The following is an excerpt from Practiced Citizenship: Women, Gender, and the State in Modern France (January 2019) edited by Nimisha Barton and Richard S. Hopkins.
For over fifty years, scholars have grappled with the model of citizenship first forwarded by the British sociologist T. H. Marshall. According to his schema, the attainment of full citizenship in modern nation-states proceeded in three consecutive stages: from civil rights (i.e., the right to work and make contracts) to political rights (i.e., the right to vote) to social rights (i.e., the right to a certain minimum standard of living guaranteed by social legislation). The shortcomings of this model as it pertained to women seemed clear to feminist scholars early on. As the political theorist Carole Pateman demonstrated, the modern social contract undergirding nation-states was from the start premised on an implicit “sexual contract.” According to Pateman, the birth of modern democracy necessarily entailed the total political erasure of women. Indeed this is what many historians of the French Revolution have demonstrated and declared. That women in France did not gain suffrage until a century and a half after the Revolution would appear to confirm these readings.
Yet through the concept of “the social” historians since the 1990s have succeeded in reexamining and ultimately complicating both Marshall’s typology and early feminist readings of women’s total exclusion from the body politic and the national community. For this generation of scholars, “the social” denoted the nineteenth-century reimagining of the liberal republic’s engagement with the citizen through the social realm, a domain considered distinct from both political and economic spaces. While scholarly accounts initially focused on the shifting (male) citizen’s relationship to the state as a political and economic subject, eventually they came to interrogate how the state’s newfound interest in the social invested women with great importance, in spite of their lack of formal political rights. As Denise Riley and Joshua Cole demonstrated in particular, the social domain was an object of inquiry and a site of objectification by state planners, social scientists, doctors, and others who were looking for pathologies in the working classes to explain their propensity to violence, revolt, and insurrection of all varieties. As Riley explains, their inquiries into the social led to an expanded interest in families, specifically “familial standards” of “health, education, hygiene, fertility, demography, chastity and fecundity.” Against the background of an alarming “crisis of depopulation” in late nineteenth-century France, families emerged as a seemingly depoliticized object of study, an essential building block of society that could rally many to its noble cause. And, as Riley put it, “the heart of the family [was] inexorably the woman.”

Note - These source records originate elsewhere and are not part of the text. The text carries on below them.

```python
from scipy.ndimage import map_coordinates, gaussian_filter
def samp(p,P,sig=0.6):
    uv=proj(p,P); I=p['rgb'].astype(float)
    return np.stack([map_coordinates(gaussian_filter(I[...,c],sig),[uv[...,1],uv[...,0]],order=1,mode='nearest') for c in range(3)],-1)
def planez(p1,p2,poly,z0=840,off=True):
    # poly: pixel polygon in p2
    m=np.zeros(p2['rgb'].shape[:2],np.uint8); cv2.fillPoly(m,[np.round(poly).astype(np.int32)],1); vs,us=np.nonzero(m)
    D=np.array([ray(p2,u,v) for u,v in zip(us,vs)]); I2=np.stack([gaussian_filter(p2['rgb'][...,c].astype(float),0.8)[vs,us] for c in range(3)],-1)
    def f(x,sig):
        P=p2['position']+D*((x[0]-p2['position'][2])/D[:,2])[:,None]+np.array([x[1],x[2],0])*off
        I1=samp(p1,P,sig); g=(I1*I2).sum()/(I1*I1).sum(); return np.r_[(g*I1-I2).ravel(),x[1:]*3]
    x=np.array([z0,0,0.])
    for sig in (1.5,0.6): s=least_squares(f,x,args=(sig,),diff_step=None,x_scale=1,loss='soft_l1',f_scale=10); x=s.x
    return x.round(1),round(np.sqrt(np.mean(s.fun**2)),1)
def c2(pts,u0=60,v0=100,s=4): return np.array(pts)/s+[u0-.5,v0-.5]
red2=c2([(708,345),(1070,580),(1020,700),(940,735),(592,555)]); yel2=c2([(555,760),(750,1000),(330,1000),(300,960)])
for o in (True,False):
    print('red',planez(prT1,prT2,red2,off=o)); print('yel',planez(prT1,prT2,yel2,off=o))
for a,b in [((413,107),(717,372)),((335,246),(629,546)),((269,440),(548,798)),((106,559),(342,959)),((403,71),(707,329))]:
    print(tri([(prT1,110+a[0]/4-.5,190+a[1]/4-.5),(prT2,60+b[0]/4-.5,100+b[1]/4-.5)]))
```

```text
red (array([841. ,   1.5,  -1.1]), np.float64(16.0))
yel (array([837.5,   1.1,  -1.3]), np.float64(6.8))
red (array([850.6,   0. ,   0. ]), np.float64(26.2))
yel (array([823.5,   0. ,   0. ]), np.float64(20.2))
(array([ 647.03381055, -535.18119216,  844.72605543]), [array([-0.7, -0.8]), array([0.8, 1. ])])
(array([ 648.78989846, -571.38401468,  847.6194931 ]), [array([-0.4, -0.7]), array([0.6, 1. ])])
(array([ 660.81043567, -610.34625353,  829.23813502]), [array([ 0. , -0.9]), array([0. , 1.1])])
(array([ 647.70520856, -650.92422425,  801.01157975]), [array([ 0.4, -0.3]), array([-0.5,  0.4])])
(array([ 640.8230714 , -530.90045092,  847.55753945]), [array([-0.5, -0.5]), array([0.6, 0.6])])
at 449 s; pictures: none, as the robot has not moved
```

In their pathbreaking book, Gender and the Politics of Social Reform, Elinor Accampo, Rachel Fuchs, and Mary Lynn Stewart used the rhetoric and actions of Third Republican statesmen in France to illustrate the centrality of women and families to that corner of the social realm in which the state was most interested in the late nineteenth and early twentieth centuries: namely, the health and welfare of the declining French population. In a frightening era of depopulation, these scholars argued, women became central to the national project of increasing the quality and quantity of the French population and thus integral to the crafting of the welfare state. Populationist and familialist fears crystallized in a bevy of maternalist and family-centered welfare laws intended to shore up families by protecting and providing for women. Throughout, the particular culture of republicanism in France rallied both men and women to the cult of republican motherhood, an indispensable construct of the French nation. In the end Accampo, Fuchs, and Stewart shed new light on the evolution of women’s citizenship, claiming that social rights rooted in republican notions of womanhood came early and fast for women in France even while political rights would continue to lag behind. The seeming inconsistency resulted from the “gendered thinking” of Third Republican statesmen who sought “not only to create a version of republican motherhood to serve the family and the state, but also to use women to tame working-class men.”
Gender and the Politics of Social Reform was pivotal in demonstrating women’s centrality to the social from the perspective of middle-class men, who sought to redefine womanhood, harness women’s reproductive capacities, and engage in nation-state building with an eye to women’s gendered service to the state. Building on that significant scholarly contribution, this volume seeks to tell the complicated story of how the newfound realm of the social—from the social legislation it produced to the very activist space it furnished—also provided a space for women to maneuver, exert power, and achieve their own ends. In order to demonstrate the significance of women’s deeds and words in the public realm, the volume engages with recent scholarship on social citizenship that tends to highlight how citizenship is lived, practiced, and deployed by historical subjects who nevertheless lack the formal status of citizenship. Through an emphasis on citizenship as practice, these essays demonstrate how gender normativity and the constraints placed on women as a result nevertheless created opportunities for a renegotiation of the social—and sexual—contract. In the process this volume offers a rereading and reinterpretation of well-trod historiographical terrain on women, gender, and citizenship in modern France. Most significant, however, the volume suggests how a return to the social may prove a fruitful avenue of inquiry to explore citizenship cultures and practices and how scholars might reconsider citizenship for marginalized groups through this creative new framework, as indeed many have already begun to do.